One of the most frustrating things about studying Economics is that has no conception of entrepreneurship because in a competitive economy all available opportunities for supernormal profit have already been captured (or so say the Economics textbooks). Furthermore, as per classical economic theory, if any firm is generating a rate of return above its cost of capital for an extended period of time, it must be because it has strategic assets or brands or other advantages that its rivals don’t have. The thought that the said firm might have a superior entrepreneur at the helm does not fit into the conception of conventional Economics. And yet, as this article points out, “As economist Joseph Schumpeter argued, entrepreneurs are the lifeblood of the dynamic market economy. They are in the business of creating disequilibrium. They engage in “creative destruction.” The new that they create displaces the old and makes us better off. The market economy without entrepreneurship would be static, barren, and boring.”
Thankfully, one group of Economists disagreed with the consensus and created a new school of thought around a century and a half ago: “So-called Austrian economics, which was founded by scholars at the University of Vienna 150 years ago (hence the name), is an alternative approach to understanding the economy that embraces entrepreneurship and even sees it as the driving force of the market. To “Austrians,” as the followers of this tradition call themselves, the market is best understood as a process that is never in general equilibrium.
With entrepreneurship at the core, Austrians only reluctantly use mathematical modeling and statistical analysis….Instead, their focus is on value creation, uncertainty, and how producers constantly adjust and attempt to meet changing consumer preferences.”
For entrepreneurs like us and for the many entrepreneurs who are our clients, there are four useful insights from the Austrian school of economics:
- The consumer is the main focus of the entrepreneur. “Not only is the customer king, but all production aims to ultimately satisfy consumers in some sense by providing them with value. This value is entirely up to the consumer. Entrepreneurs can only provide the means, typically a good or a service, that help consumers become better off. Sometimes this requires educating the customer so that they understand the value of the product. And, typically, the value lies in their complete experience, not just what you sell.”

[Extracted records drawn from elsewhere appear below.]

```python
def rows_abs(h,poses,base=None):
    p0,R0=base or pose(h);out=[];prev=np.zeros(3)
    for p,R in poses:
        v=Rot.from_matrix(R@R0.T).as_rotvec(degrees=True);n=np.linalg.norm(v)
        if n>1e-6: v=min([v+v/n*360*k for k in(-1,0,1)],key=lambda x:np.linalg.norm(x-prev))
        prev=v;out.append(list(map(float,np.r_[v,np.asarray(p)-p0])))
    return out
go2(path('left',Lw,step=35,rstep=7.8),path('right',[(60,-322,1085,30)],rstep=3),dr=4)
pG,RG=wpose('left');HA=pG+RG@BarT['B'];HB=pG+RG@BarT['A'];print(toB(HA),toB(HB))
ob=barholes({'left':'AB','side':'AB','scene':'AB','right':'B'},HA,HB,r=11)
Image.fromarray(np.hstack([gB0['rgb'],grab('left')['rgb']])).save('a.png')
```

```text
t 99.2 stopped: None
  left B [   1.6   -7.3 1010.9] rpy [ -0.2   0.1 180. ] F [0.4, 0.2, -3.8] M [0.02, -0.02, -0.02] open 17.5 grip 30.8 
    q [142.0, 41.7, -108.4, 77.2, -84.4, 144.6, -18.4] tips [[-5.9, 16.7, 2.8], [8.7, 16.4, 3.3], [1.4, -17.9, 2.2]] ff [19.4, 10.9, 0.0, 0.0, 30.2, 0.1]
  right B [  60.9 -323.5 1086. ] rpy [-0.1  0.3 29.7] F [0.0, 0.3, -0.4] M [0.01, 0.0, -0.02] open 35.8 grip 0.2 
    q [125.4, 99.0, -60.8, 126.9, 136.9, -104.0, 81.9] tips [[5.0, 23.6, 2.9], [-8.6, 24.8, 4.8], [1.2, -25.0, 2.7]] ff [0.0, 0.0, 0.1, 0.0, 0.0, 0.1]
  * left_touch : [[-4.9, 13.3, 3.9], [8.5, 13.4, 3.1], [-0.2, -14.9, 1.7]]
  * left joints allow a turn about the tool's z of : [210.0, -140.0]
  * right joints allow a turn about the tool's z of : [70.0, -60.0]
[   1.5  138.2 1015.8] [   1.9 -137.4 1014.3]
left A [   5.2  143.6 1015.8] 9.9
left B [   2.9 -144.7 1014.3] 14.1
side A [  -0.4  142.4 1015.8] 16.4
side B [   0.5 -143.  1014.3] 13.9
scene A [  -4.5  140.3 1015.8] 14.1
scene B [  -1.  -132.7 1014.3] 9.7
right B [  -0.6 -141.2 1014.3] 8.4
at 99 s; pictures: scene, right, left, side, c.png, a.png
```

- The price of the product is not set by the free market (as conventional Economists contends). Instead “With value being in the eyes (and experience) of the consumer, the price they are asked to pay must be (much) lower. The entrepreneur’s job is to figure out at what price their product is attractive, and then choose a cost structure that allows for profit. In other words, the price is a guess based on what value consumers see in the product. The only choice is cost: how to produce at costs below the selling price and, ultimately, whether to produce.”
- The entrepreneur’s central role is to understand tomorrow and take an informed bet on it. “Leading Austrian economist Ludwig von Mises noted in his tome Human Action that “the ultimate source from which entrepreneurial profit and loss are derived is the uncertainty of the future constellation of demand and supply.” What that means is individual entrepreneurs choose costs in the present to produce a product that must be sold in the near or distant future, whatever the market situation might be. That’s the uncertainty borne by the entrepreneur.”
- Monopolies can be good and an entrepreneur should seek to become a “good monopolist” In standard economics models, competition is about offering the same or nearly the same goods competing on price. This is a terrible strategy for entrepreneurs, whose superpower is to facilitate value. Therefore, Austrians think of competition differenlty: It is about figuring out how to provide the best value experience possible. This often involves thinking out of the box and trying something new. Every innovation is by definition a new, unique offering and therefore also a monopoly. What benefits consumers most is entrepreneurs who aim to be good monopolists.”